How does the oil price affect my investments?
The value of your investments and the income you receive from them can go up and down, and you may get back less than you invest. Any examples are for illustration purposes only.
Swings in the oil price, spurred on by the developing narrative around conflict in the Middle East, have reminded investors just how far the ripples extend when it comes to the strategic influence of black gold.
We might have spent the past few years imagining a future without such a dependence on fossil fuels but, for now, oil still plays a critical role in the global economy. This particular story might be changing by the hour but it’s worth stepping back and reassessing the broader reach of the oil price and why it might have found its way into your portfolio without you knowing.
Oil stocks: dominant dinosaurs?
The most obvious impact of a gyrating oil price is on the companies getting it out of the ground and onto the garage forecourts. Together, BP and Shell make up over 10% of the FTSE 100’s market cap so when the world gets worried that supply streams might be disrupted, lifting the oil price in the process, these stocks can see a rise too. That can end up in a boost for the UK market, such is their weight in the index.
The US oil majors - ExxonMobil, Chevron and ConocoPhillips - can react similarly but, given they make up around 3% of the more tech-heavy S&P 500 index, that market effect is often more muted. It means that, even if you’ve opted to invest through a passive fund like an ETF (exchange-traded fund) tracking the UK or US market, you’ll probably still see an overall effect. That’s especially true as the impact of a fluctuating oil price doesn’t just end with the drillers and suppliers.
Energy costs seep across the market
Higher prices have very real consequences for airlines, logistics firms, industrial manufacturers and any firm burning through fuel to keep the company’s engine running. Some sectors, like airlines, are always trying to hedge future fuel costs through both options and futures contracts because they are much more likely to see margins tighten when fuel costs rise. It’s not unusual to see the market marking their shares down as a result of being some of the most exposed industries to a hike in oil prices.
Then there are the knock-on effects of prices rising at the petrol pumps. The extra cost to companies tends to get passed on to the consumer, driving up inflation and leaving less in our pockets to spend on those ‘nice to haves’ like meals out or a new outfit. It means a rising oil price can have an indirect effect on the consumer discretionary sector, simply because the car is a bit thirstier or the necessary shopping is getting more expensive.
Oil, inflation and interest rates
If oil-driven inflation contributes to an overall inflationary rise, central banks can start raising interest rates in an effort to combat price rises. That higher rate can have a negative effect on stock prices - particularly those of high-growth companies whose profits are expected to come in the future. The domino effect can become quite pronounced, especially if the oil price keeps rising on the back of sustained disruption to production.
Oil price worries: where are we now?
Given the stop-start nature of attacks and ceasefires, the oil price has been snaking up and down but hasn’t broken the broad range of ceiling and floor prices since around 2023, even falling in the past day or so as tensions seemingly de-escalate. So far, these movements have been sudden but not outlandish in magnitude, mostly thanks to a lack of disruption in the Strait of Hormuz. Iran having the capability to choke off supply in the sea passage connecting the Persian Gulf to the open ocean has made market-watchers nervous but, as long as it remains open, investors seem content enough to keep a cool head.

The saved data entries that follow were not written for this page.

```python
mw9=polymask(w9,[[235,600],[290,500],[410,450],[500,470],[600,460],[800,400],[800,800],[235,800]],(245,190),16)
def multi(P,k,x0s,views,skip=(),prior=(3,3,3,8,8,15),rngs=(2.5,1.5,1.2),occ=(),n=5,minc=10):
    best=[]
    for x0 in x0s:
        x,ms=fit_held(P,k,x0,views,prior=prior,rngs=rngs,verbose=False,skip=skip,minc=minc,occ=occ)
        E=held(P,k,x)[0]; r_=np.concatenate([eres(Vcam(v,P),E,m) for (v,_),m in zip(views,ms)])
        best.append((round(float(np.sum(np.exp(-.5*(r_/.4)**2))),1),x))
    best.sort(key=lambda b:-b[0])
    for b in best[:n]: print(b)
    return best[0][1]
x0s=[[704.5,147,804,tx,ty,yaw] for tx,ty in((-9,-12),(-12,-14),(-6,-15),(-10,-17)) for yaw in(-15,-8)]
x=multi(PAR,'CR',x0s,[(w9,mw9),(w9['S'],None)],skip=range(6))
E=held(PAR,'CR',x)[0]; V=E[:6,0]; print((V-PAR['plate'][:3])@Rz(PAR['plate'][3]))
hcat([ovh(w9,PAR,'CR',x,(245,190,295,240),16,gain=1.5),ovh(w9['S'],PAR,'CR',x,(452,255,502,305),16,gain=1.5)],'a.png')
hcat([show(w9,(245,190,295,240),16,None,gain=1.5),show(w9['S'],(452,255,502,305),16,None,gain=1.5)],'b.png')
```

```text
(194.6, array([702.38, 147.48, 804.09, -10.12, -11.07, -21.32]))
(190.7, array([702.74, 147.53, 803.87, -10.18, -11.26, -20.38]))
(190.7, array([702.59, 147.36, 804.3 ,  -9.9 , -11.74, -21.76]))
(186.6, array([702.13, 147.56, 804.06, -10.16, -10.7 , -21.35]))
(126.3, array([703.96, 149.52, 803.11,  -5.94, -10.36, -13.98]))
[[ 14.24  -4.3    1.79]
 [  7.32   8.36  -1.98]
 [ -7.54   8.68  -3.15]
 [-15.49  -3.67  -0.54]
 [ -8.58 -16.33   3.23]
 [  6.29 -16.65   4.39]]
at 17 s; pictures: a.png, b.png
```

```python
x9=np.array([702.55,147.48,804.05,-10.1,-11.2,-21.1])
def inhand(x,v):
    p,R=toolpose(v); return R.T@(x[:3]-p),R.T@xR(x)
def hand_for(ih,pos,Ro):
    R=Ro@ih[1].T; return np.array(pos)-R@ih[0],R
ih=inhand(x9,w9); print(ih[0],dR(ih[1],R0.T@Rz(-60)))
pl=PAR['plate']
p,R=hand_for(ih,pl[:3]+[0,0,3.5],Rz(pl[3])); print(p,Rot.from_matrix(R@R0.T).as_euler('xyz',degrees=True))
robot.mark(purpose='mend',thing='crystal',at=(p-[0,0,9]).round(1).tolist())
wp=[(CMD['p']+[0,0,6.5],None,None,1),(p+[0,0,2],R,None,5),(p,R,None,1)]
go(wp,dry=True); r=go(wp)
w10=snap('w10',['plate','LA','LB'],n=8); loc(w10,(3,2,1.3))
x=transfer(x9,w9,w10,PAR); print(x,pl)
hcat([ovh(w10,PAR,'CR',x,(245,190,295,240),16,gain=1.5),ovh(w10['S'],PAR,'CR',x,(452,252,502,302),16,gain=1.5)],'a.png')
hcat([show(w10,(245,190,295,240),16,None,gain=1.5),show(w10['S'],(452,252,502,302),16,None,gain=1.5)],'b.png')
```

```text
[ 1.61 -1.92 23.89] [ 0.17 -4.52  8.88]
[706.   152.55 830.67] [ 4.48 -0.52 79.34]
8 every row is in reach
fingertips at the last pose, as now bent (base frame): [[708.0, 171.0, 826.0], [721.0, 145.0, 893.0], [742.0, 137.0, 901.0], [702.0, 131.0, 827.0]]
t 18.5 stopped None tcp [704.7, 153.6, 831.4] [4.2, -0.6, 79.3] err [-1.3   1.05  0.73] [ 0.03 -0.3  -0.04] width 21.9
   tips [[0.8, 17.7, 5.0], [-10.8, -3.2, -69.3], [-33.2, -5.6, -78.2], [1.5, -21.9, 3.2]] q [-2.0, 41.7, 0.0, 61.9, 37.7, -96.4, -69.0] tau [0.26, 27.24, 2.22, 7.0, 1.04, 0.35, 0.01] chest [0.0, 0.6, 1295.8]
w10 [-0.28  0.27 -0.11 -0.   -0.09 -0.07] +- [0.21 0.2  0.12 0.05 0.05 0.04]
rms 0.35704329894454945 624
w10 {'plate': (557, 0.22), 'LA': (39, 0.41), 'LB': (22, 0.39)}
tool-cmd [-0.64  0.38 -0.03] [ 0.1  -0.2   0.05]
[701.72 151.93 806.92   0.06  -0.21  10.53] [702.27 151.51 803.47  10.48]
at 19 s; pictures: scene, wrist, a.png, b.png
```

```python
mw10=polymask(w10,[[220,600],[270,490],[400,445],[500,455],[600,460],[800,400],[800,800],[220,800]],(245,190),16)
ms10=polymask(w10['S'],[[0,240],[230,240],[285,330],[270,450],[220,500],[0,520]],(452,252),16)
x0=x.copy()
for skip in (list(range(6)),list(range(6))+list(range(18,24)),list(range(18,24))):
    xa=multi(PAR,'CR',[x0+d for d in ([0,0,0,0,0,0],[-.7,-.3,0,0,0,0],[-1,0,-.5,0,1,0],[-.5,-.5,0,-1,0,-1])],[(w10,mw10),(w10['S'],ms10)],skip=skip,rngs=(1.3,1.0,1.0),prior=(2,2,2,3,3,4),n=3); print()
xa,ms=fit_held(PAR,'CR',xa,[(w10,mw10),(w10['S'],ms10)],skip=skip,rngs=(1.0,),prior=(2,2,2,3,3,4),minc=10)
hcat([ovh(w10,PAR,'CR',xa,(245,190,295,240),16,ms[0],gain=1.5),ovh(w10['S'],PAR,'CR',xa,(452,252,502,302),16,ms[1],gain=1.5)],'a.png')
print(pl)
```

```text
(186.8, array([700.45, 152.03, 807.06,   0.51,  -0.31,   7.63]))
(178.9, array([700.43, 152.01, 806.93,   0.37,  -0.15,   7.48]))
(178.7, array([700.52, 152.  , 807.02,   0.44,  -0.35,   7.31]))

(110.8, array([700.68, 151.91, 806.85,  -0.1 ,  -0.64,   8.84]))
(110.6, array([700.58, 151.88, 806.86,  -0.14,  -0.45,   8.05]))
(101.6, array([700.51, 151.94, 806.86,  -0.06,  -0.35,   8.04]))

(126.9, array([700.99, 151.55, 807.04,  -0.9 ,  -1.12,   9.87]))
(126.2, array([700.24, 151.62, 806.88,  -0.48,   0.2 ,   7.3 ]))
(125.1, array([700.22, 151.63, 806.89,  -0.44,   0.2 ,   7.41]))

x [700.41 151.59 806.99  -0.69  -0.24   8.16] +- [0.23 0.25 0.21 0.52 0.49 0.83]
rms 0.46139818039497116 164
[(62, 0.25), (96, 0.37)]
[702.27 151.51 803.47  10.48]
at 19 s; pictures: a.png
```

It’s unclear how likely a closure of the Strait would be, given 84% of the crude oil that left the area went to Asian markets, including China and India, in 2024. While it may serve as a symbol of disruption to Western markets, it is the East that would most likely be affected, according to the US Energy Information Administration (EIA). In that case, it could end up doing more harm than good.
Important information
When investing, your capital is at risk. The value of your investments, and the income you receive from them, can go down as well as up and you may get back less than you invest. Forecasts aren’t a reliable guide to future results or returns.
Make sure to do your own research on what investments are right for you before investing or consider seeking expert financial advice. Please note that this article is meant for information and does not constitute any financial advice. This is not an offer, recommendation, inducement or invitation to buy, sell, or hold any securities, or to engage in any investment activity or strategy.